Congratulations on Your Century of Voting Ladies! (or not if you’re poor and under 30 I guess um come back in a decade)

Afternoon!

Since we are celebrating a century in the UK since some-but-not-all-actually-not-many-but-SOME women got the vote, I thought I’d better use my hard earned freedom of speech and say hello. Coincidentally I am doing an Open University course at the moment (I can’t remember if I’ve mentioned that?) and the current topic is Chartism. I had never heard of the Chartist movement before I read my textbook, and it turns out that is because a) Chartism was an early 19th century movement to gain universal suffrage in Britain but b) it didn’t actually work so c) no one really bothers talking about it unless they are specifically discussing history or humanities (hiii).
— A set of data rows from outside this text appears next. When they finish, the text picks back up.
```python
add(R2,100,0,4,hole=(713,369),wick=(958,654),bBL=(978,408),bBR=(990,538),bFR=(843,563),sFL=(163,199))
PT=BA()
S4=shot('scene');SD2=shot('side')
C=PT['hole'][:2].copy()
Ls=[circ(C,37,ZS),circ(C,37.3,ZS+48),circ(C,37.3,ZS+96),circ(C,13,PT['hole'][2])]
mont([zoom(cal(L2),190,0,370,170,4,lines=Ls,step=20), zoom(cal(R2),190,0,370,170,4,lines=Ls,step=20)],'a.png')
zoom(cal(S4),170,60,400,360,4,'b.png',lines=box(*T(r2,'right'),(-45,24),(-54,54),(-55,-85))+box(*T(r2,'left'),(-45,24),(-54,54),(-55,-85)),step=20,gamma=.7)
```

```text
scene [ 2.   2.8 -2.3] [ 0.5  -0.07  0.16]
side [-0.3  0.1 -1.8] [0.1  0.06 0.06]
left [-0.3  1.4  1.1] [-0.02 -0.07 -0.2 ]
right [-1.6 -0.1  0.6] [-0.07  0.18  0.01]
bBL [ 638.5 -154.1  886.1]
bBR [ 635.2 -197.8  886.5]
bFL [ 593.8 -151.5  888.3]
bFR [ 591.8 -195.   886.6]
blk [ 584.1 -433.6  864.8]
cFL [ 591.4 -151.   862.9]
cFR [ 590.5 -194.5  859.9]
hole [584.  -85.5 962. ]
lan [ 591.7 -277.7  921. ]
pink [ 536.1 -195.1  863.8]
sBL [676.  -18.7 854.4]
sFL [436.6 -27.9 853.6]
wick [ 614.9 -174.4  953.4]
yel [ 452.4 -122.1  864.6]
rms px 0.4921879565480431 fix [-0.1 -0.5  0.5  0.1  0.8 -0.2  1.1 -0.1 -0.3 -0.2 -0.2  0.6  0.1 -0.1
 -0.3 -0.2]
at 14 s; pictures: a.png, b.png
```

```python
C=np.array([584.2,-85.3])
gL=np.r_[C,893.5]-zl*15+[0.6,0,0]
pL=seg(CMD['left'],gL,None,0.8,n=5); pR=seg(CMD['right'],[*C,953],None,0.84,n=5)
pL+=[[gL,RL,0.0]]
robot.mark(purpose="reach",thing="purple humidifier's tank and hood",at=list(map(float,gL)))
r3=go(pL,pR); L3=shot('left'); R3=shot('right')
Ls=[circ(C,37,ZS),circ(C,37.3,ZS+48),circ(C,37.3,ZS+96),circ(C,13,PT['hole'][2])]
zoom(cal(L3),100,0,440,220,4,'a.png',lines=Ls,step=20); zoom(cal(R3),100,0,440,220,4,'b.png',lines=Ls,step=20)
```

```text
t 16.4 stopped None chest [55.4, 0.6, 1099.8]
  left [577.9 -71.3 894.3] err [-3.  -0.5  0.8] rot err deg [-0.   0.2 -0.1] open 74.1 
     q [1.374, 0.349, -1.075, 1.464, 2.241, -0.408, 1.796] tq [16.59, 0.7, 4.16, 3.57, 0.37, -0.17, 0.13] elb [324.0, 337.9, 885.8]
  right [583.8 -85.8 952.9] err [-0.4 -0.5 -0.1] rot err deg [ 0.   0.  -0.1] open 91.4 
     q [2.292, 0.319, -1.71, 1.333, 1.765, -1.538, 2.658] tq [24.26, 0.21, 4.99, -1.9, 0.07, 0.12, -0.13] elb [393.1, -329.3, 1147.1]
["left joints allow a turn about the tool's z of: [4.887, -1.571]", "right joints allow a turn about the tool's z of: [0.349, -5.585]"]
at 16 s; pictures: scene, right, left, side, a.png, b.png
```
But it’s really interesting!

In 1842, several hundred thousand people took a charter and petition with about 3 million signatures to Parliament, demanding that Parliament consider giving people the vote. Well, male people. But all male people over 21, regardless of the land they owned! The charter also demanded that any old person could run for Parliament, and that MPs be paid, so you didn’t have to be rich and bored to decide to go and run Scunthorpe or wherever. Aside from the fact the charter didn’t mention women at all and wanted annual elections (Christ what a thought) Chartists were quite the modern community. They utilised the printing press and organised grassroots local meetings. They even tried to get co-operative living off the ground to stop miserly middle class middle men ripping off the working poor. Anyway, it didn’t work. The Chartists did three or four national petitions in total, but the aristocracy was terrified that if they rescinded a tiny little bit of power, there might be a revolution as violent as the one in France, so they resisted change as long as possible.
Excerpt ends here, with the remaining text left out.